6. The Palm Beach Story
Another story from the crafty hand of Preston Sturges and the peculiar acting skills of Joel McCera collide in this screwball romantic comedy that stands well throughout the years. The tale is simple, yet it devours the very essence of the very used form by Sturges – the comedy of manners. Dealing with the mannerisms of high society, as well as their obvious faults, it satirizes a bourgeois society that has corrupted all of its previous moral values.
“The Palm Beach Story” offers the hilarious plot of comedic circumstances as well as serves as a more obscure social commentary in a society that has lost touch with itself. In essence, Sturges captures themes that are far away from Hollywood glamour, but it has a scent of caring for the problems and turbulences a certain society experiences. The hilarity of the situation brings the decadence of the players involved to its logical conclusion.
7. Three Billboards Outside Ebbing, Missouri
Sometimes we are hooked by characters that we are used to seeing in a similar role, or who we get a similar vibe from their roles. Such is the case with Frances McDormand, who is never short of an Academy Award-winning performance.
Set in a classical small town environment, which is one of the natural habitats of McDormand’s acting abilities, we are faced with the ever-so-present contemporary struggle of a person against the authorities, on a quest for justice. Brought together with a strong and bold script, the multi-award winning film is a testament to the fight against the machine in a more localized setting.
The character plot works best when things are stacked against the leading hard-nosed mother that is captured by both a sense of getting justice into her own hands, as well as being energized by the all-too-known motherly instinct. A simple story dealing with a simple problem that can be very shaky to a community that has all of its sights into a trust of local government.
8. Wag the Dog
The oft-quoted and referenced movie that drips with political satire as well as gives a pessimistic look into the doings and workings of government makes the list simply for the blackness it offers to the topics of politics, war, and power, along with a plot that is very similar to the devious stories of the Coens.
An absurd tale of everyone being an antagonist against a group of innocent and unsuspecting citizens, which in a broader sense can be named “the country,” reveals the behind-the-scenes mechanisms in which political power operates; without going deeply into conspiracies or paranoia, it delivers a cold-hearted execution on the topics of manipulation with public opinion and misuse of power.
The magnificent acting duo of De Niro and Hoffman are acting on two fronts, convincing the viewers of the truthful in-character performances that they deliver on one hand, and also acting within the acting for the American public, which goes together with an orchestrated attack of propaganda to protect power from the people.
9. The Third Man
We fill the list yet with another noir, the everlasting classic played out on the streets of Vienna – “The Third Man.” Combining a plot shrouded in mystery with a brilliant performance by the leads tells the tale of the disappearance of Harry Lime, whose presence from beyond the grave is set up with the tone of Anton Karas’ zither and the post-World War II Vienna scenery that lets us explore from the top of the Ferris wheel to the depths of the Vienna sewage.
We are compelled by the stunning cinematography, which is the true carrier of the atmosphere that captures the underbelly of the criminal world we see unveiling in front of us.

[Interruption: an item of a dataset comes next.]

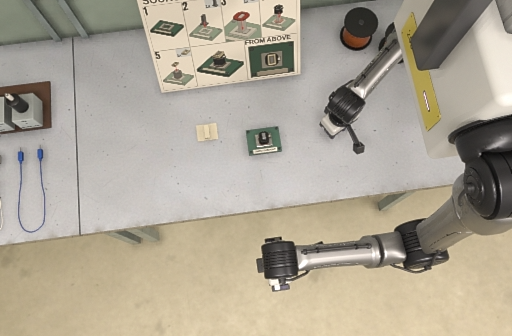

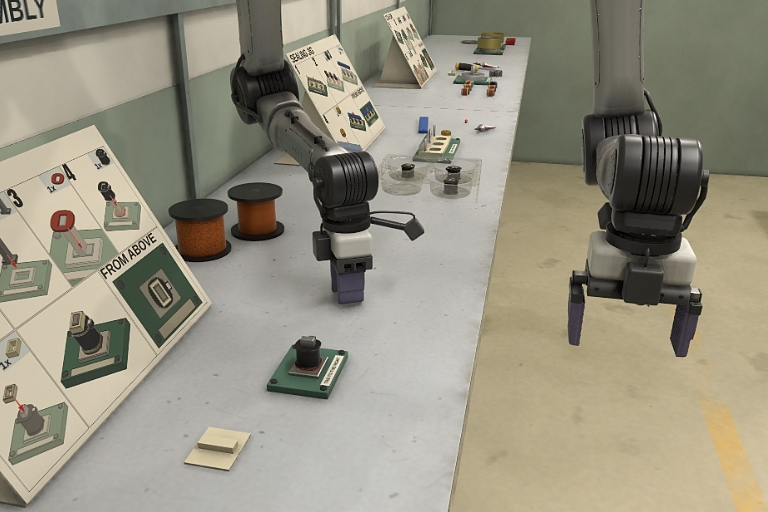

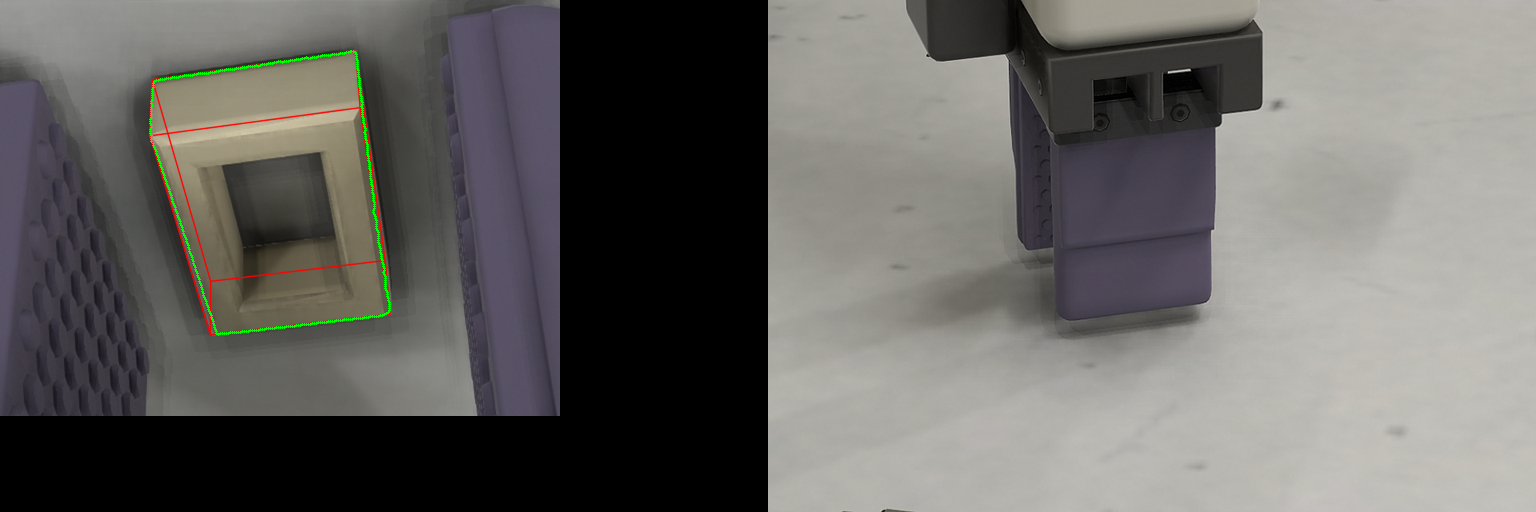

No new shot is similar to the previous one in building the tension of the mysterious persona of Lime executed to acting perfectionism by Orson Welles, who gets devoured and spat out easily from the Viennese architecture in and out of existence as his ethereal persona also appears and disappears from the soul of the film.

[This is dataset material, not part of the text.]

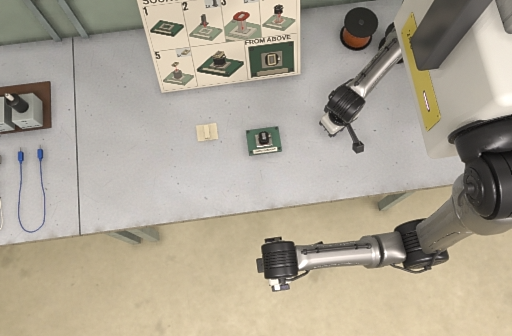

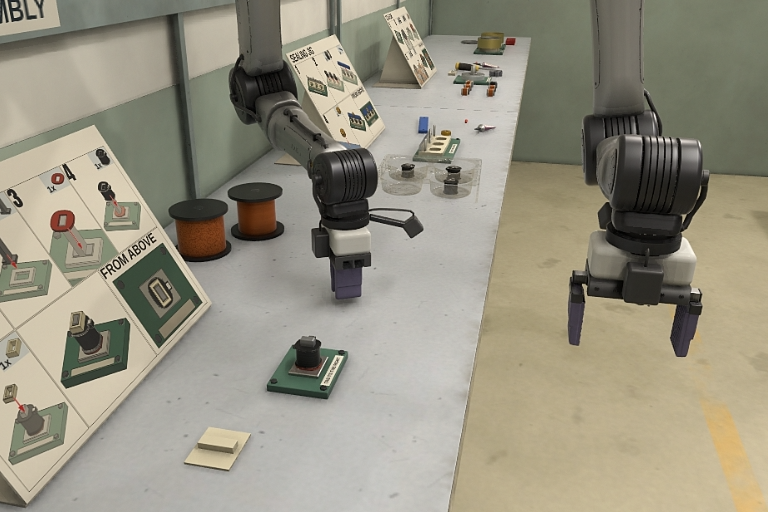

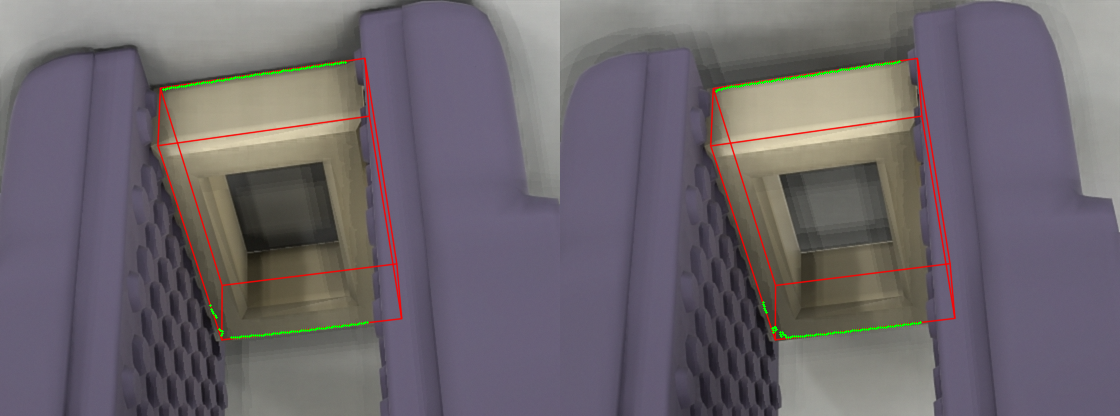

Underneath the “murder-mystery” that is presented at first, we get a love story that engrains itself into a beautiful setup for the films payoff. It’s a film that is filled with titles like “the best” and “the greatest,” but the interesting thing about “The Third Man” that it’s hailed and acclaimed not only for one, but for multiple film achievements in various aspects of filmmaking.

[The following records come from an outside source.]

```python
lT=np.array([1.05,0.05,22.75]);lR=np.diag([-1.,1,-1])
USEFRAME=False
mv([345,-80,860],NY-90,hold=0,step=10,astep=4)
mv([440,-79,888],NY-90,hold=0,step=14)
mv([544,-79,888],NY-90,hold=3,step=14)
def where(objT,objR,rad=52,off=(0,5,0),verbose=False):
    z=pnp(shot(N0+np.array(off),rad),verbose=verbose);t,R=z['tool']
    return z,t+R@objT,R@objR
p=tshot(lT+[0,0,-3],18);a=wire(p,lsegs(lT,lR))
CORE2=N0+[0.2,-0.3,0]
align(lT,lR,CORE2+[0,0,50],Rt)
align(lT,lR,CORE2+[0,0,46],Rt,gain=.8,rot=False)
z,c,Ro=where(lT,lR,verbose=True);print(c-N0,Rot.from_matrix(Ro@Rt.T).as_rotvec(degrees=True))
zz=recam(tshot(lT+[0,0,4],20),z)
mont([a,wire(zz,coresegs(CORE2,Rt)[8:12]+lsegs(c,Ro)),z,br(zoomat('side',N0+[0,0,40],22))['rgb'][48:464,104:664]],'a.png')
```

10. Kind Hearts and Coronets
Another film that stars Alec Guinness as a leading comedian in probably the most absurd film on the list. Guinness really steals the show with the transformative character of his acting style, which is deadpan serious with a masterful craft to capture the very essence of what the film is trying to convey to us.
A very early example of comedy that makes extreme scenarios and situations and which takes into the realm of the surreal. The Coens were undoubtedly inspired by this and all the other movies on this list.
The Coen brothers’ career is a statement of its own in filmmaking, but the great inspirations that they are to other filmmakers and to newer generations is a testimony that they are already renowned as masters who explore for everyone else. As well as seeing the influences that they had from previous great names, we see a link into how well-crafted stories can not be escaped from, since there is always a hunger for them.